On March 11, 1978, Mughrabi, along with eight
or nine Fatah terrorists armed with Kalashnikovs and grenades, led the Coastal
Road massacre, an indiscriminate killing spree that left 38 innocent Israelis,
including 13 children, dead. Mughrabi, a hero of thousands of Palestinians, had
hoped to derail Israel’s peace talks with Egypt.
As Yossi Kuperwasser,
director-general of the Strategic Affairs Ministry, told the cabinet Sunday, the
Mughrabi death cult is just one of many examples of Palestinian incitement
against Israel. The Fogel massacre, said Kuperwasser, is “in a way, an
expression of the way the PA presents an attitude of hatred and demonization
towards Israelis in general and especially towards settlers.”
Der
Sturmer-like caricatures of Jews feature in PA media; in December, Abbas awarded
$2,000 to the family of a Palestinian would-be terrorist who was killed by
soldiers when he ran toward them holding two pipe bombs screaming “
Allahu
Akbar;” an Egyptian singer calling for jihad against Israel has been aired
repeatedly in recent months on official PA radio and TV; and just hours after
the Itamar massacre, Abbas met with a young Palestinians taking part in a song
competition that glorifies suicide bombers.

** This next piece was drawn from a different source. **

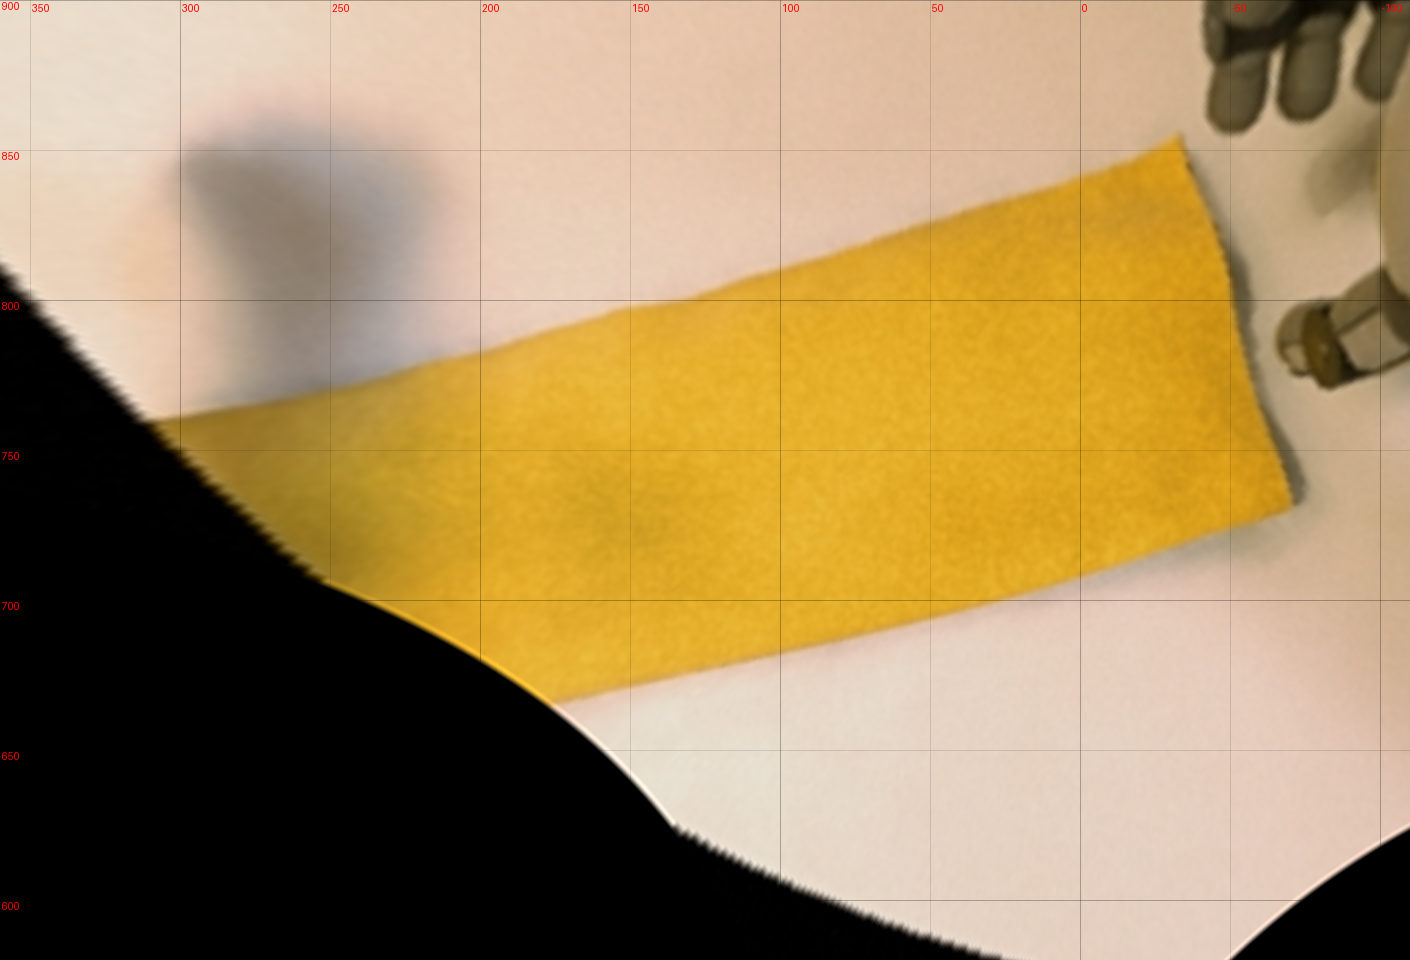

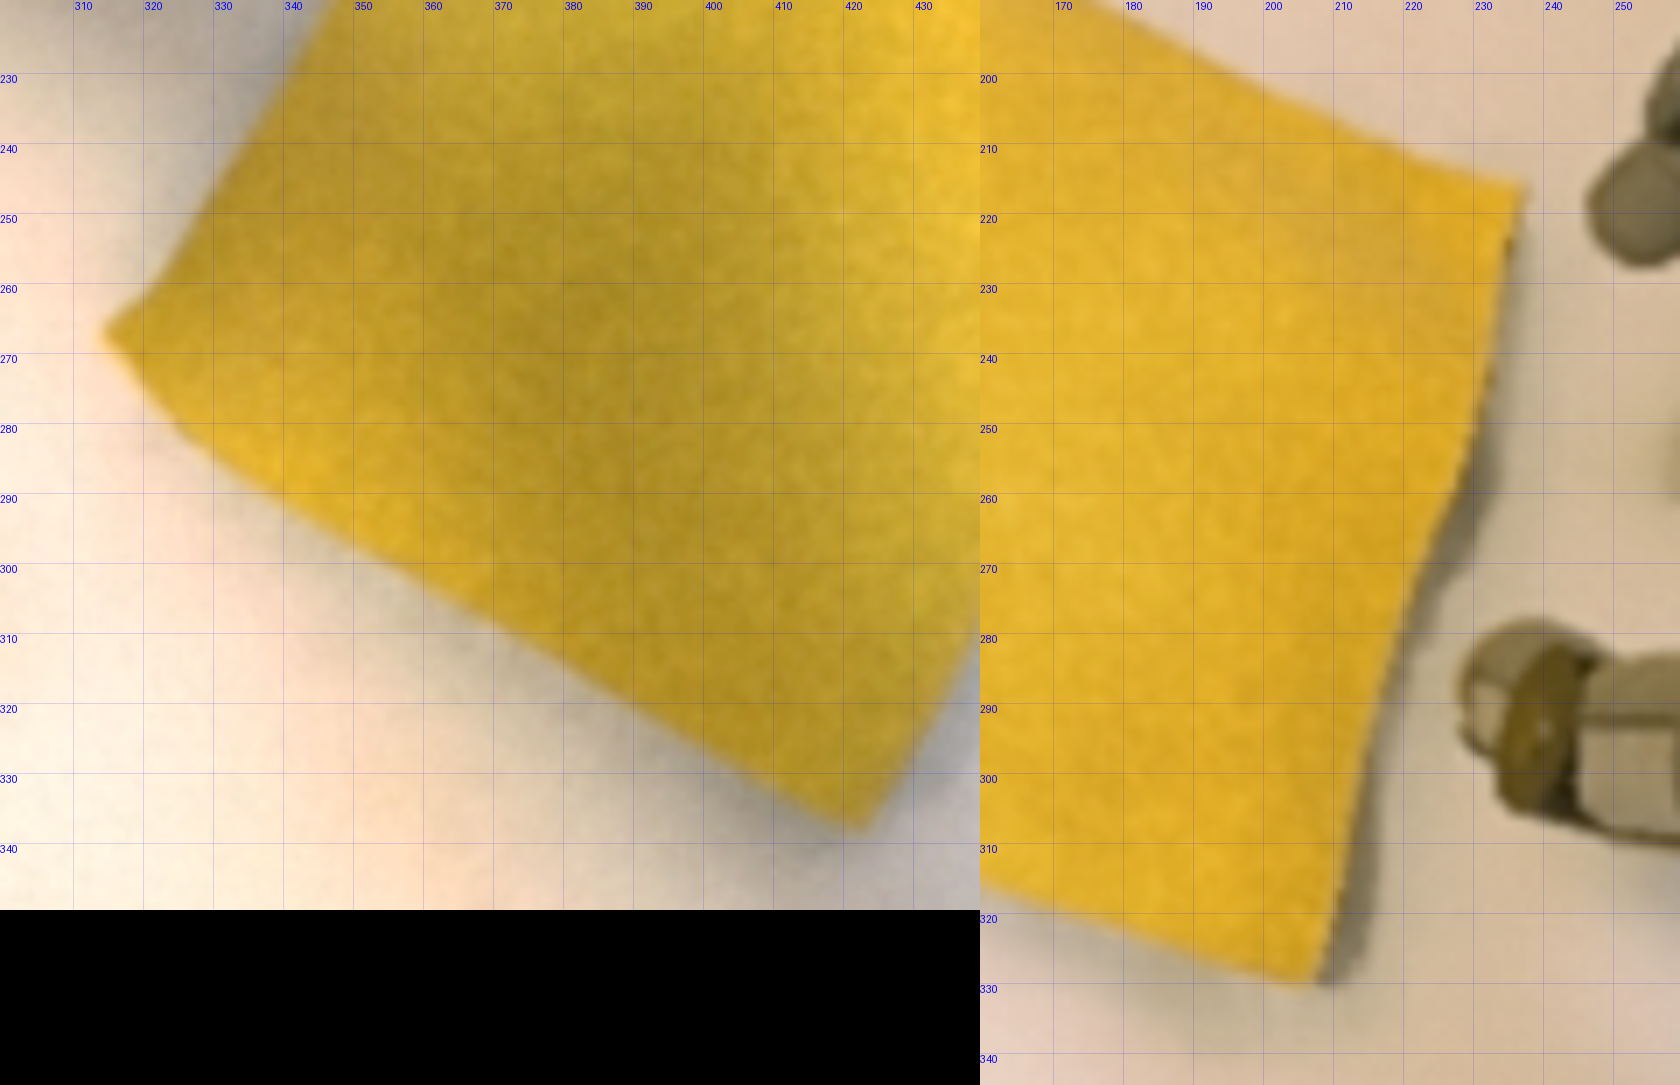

This incomplete list, which
can be substantially supplemented by Palestinian Media Watch’s regular reports,
brings us closer to understanding how Palestinian terrorists could bring
themselves to perpetrate such a despicable act against the Fogel
family.
Reflecting, as it does, the Palestinians’ insistent refusal to
internalize the Jews’ fundamental right to sovereignty anywhere in this disputed
land, it also represents the single biggest obstacle to a peaceful resolution of
the Israeli- Palestinian conflict.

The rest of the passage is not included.